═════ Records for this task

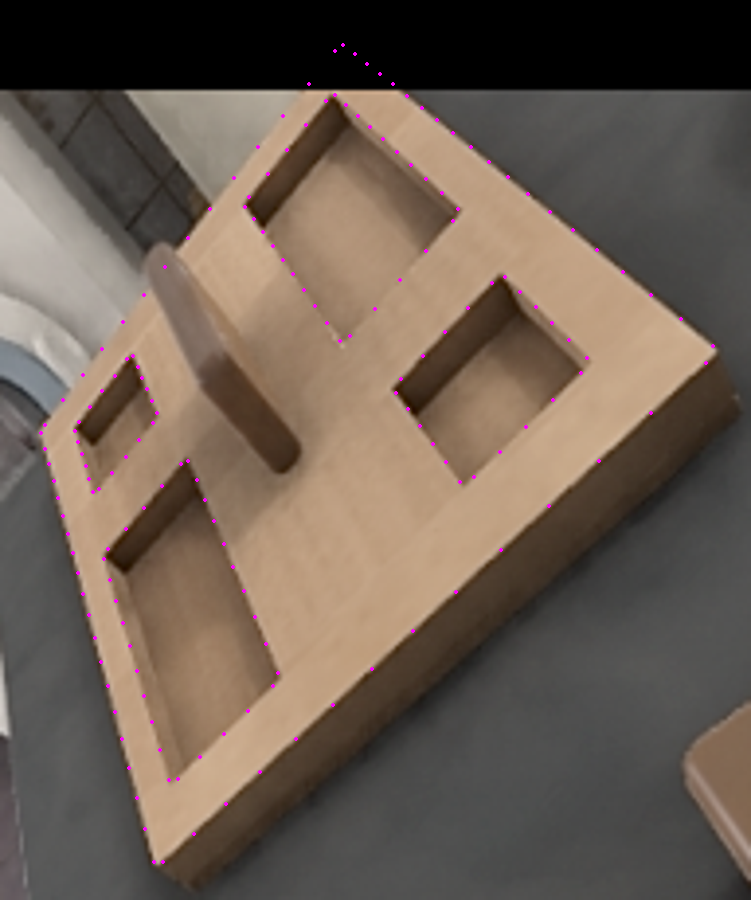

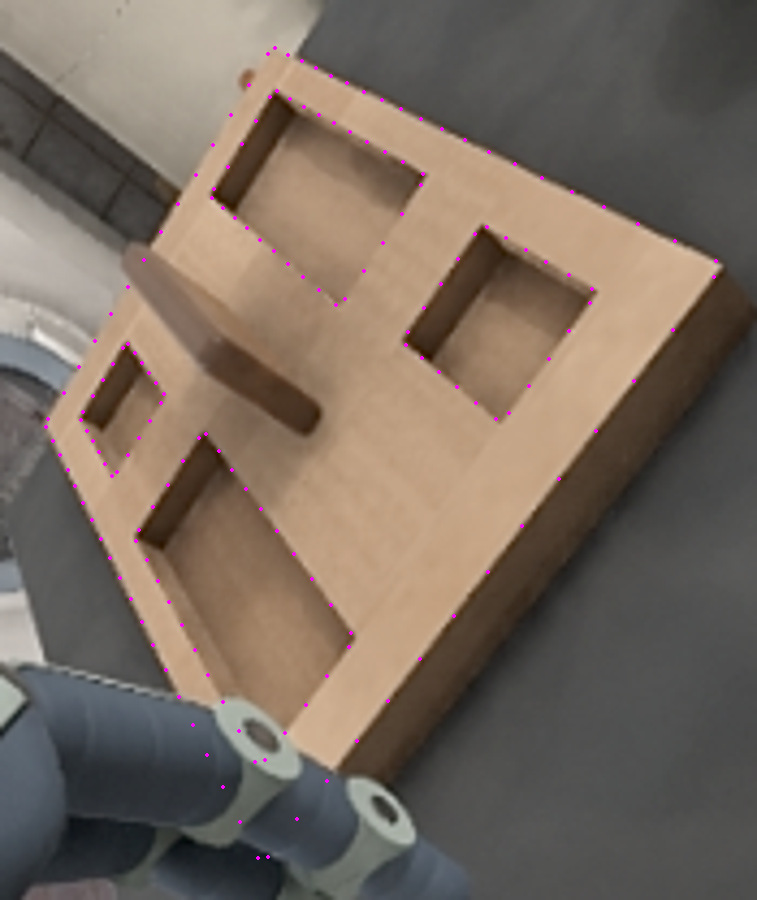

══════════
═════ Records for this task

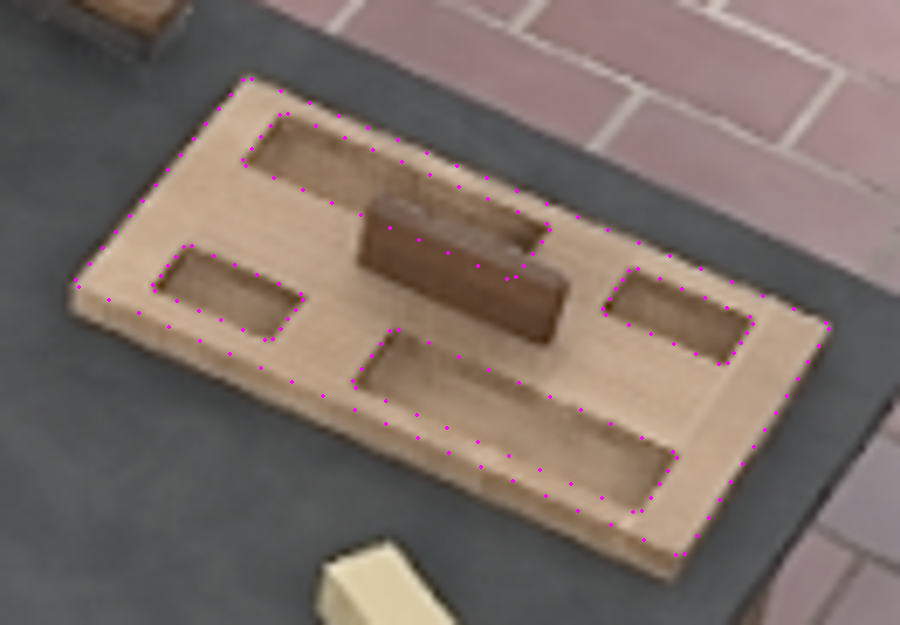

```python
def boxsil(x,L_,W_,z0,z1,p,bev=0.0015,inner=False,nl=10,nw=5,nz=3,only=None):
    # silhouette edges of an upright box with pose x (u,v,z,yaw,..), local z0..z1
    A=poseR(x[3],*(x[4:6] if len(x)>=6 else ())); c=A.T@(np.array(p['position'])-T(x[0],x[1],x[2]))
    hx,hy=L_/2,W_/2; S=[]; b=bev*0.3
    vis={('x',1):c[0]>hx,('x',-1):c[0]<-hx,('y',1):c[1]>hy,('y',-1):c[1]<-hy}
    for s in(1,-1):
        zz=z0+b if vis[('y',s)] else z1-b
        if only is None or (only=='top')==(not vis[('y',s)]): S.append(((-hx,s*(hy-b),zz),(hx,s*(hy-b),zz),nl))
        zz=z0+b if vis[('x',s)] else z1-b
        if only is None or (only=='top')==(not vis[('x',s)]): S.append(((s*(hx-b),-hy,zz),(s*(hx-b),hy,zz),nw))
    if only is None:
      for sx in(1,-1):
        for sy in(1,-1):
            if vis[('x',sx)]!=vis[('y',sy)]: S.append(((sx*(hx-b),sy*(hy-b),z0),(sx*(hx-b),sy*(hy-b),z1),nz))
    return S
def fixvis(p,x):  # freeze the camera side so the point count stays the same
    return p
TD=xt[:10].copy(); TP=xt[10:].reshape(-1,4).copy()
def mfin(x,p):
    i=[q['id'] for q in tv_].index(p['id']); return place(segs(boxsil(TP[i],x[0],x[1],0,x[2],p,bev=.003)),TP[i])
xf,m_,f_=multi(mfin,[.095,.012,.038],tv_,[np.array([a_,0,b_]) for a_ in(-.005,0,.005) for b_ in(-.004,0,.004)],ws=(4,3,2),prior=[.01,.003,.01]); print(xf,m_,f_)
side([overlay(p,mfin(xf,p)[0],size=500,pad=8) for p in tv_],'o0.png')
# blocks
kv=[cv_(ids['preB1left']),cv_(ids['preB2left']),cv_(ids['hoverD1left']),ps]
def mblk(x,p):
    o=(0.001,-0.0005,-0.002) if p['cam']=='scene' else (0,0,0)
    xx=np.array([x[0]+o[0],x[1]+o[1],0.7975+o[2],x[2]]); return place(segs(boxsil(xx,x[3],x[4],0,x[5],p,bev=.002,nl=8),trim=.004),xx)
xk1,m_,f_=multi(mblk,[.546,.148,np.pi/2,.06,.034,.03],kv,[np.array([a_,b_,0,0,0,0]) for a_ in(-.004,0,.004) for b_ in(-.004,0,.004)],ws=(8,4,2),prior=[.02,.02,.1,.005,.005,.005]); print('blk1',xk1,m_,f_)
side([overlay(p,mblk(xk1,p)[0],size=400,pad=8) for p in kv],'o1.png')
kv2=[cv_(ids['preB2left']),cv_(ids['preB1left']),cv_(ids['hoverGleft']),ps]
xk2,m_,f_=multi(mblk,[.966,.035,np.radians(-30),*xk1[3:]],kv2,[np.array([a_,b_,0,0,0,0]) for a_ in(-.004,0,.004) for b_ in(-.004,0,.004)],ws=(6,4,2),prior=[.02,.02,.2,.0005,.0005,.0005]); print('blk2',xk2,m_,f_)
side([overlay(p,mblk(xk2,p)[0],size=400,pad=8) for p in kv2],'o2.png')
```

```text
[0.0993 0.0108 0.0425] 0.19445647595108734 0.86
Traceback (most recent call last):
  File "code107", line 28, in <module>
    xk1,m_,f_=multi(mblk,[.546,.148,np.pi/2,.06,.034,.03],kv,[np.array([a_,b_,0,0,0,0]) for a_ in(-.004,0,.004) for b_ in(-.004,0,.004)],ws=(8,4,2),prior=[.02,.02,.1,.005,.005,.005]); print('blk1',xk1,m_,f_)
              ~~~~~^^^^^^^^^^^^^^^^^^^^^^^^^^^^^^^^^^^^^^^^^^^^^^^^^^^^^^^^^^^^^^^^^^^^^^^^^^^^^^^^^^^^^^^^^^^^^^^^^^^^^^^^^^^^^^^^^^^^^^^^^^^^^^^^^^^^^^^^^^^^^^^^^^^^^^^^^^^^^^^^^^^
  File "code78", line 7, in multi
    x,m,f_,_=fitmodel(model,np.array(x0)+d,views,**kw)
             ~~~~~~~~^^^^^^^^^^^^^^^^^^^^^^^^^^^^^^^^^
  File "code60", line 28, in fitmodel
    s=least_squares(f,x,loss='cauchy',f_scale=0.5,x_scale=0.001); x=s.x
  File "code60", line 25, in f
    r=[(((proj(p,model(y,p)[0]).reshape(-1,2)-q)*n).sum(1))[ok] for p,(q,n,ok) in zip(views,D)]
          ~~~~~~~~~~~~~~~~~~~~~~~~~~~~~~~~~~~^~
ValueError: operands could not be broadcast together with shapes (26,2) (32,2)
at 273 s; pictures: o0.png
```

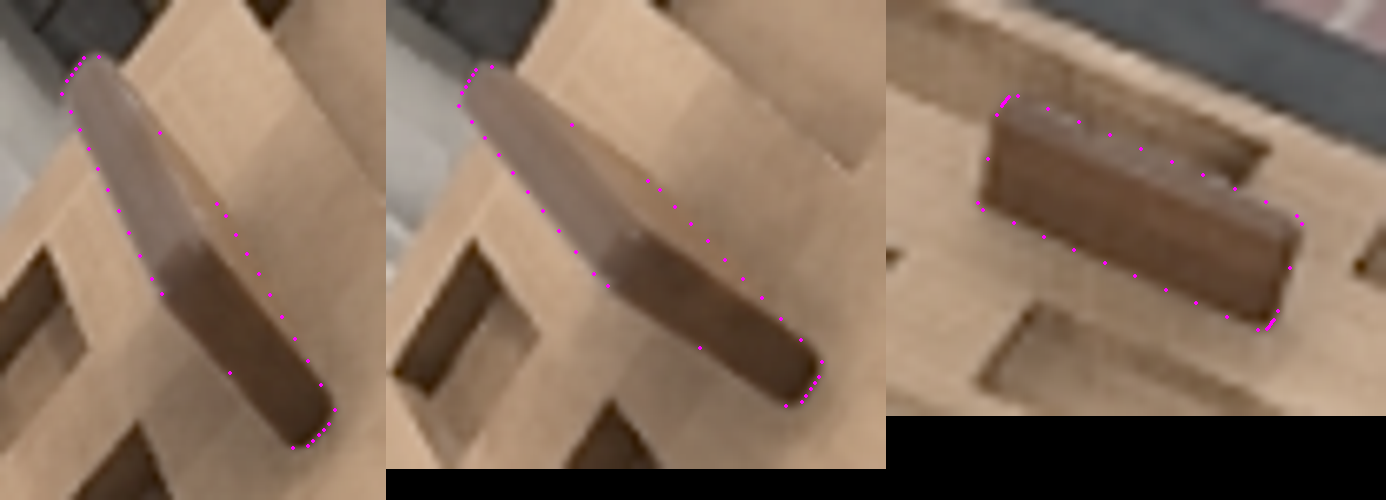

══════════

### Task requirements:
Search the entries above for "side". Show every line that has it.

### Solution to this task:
def fixvis(p,x):  # freeze the camera side so the point count stays the same
side([overlay(p,mfin(xf,p)[0],size=500,pad=8) for p in tv_],'o0.png')
side([overlay(p,mblk(xk1,p)[0],size=400,pad=8) for p in kv],'o1.png')
side([overlay(p,mblk(xk2,p)[0],size=400,pad=8) for p in kv2],'o2.png')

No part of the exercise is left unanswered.